To apply for positions in our laboratory, please email Prof. Suzuki with your resume or CV, a short description of your research interests, and names/contact information for references (if available).
-Computer Scientist
If you have an M.S., Ph.D., or equivalent degree in computer science/engineering, biomedical engineering, or a similar discipline, there may be a possibility for a Computer Scientist position. This position may be suited for a person who wants to develop his/her academic career in the field of medical imaging sciences/engineering. Required skills for this position are excellent programming skills in the computer languages (C/C++, Python, and Matlab) and strong problem-solving skills. Substantial experience in 2D and 3D pattern recognition, computer vision, image analysis, and/or machine learning is desired.

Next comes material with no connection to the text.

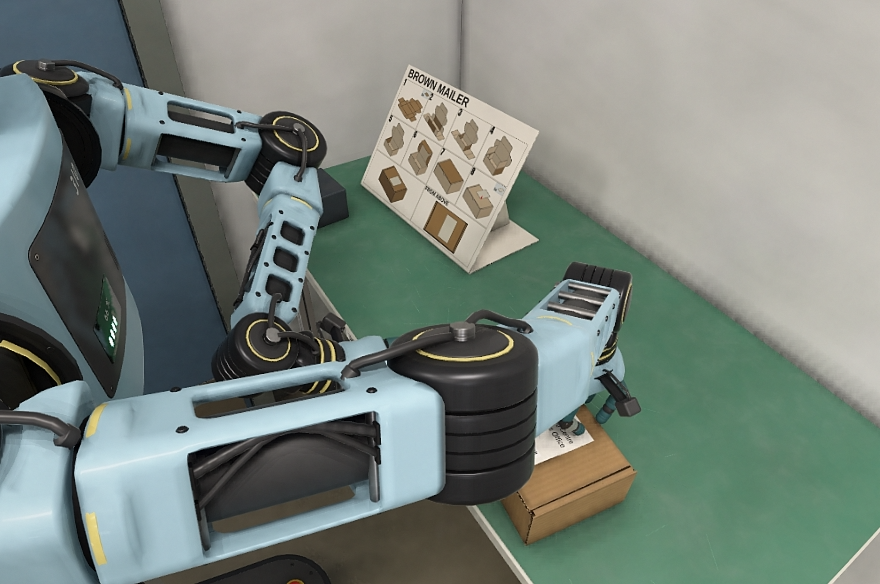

Research projects will involve the development of new algorithms/methods for computer-aided diagnosis or machine learning.
-Research Assistant or Research Technician
If you are currently a graduate/undergraduate student at Illinois Institute of Technology, there may be a possibility for a Research Assistant or Research Technician position. If you are seeking research experience in a medicine-related field, for example, if you have an M.D. degree and are looking for your residency, you may work on a research project in our laboratory as Research Technician or Research Professional to develop your career. There are a variety of jobs in this category: (1) collection of diagnostic images (CT, digital radiography, MRI, etc.), (2) selection of diagnostic imaging cases, (3) reconciliation of diagnostic images with radiology reports and/or pathology reports, (4) analysis of computer output on clinical cases, and so on.
-Visiting Scholar, Visiting Postdoctoral Scholar, or Visiting Professors
We accept a Visiting Scholar in a relevant research area from a university outside of the U.S., but will not accept a short-term (< six months) visitor. If you have a Ph.D., M.D., or equivalent degree in a relevant area, you may be qualified for a Visiting Scholar position. If you already have experience for several years after earning of your Ph.D. or M.D. degree, you may be qualified for a Visiting Assistant/Associate/Full Professor position.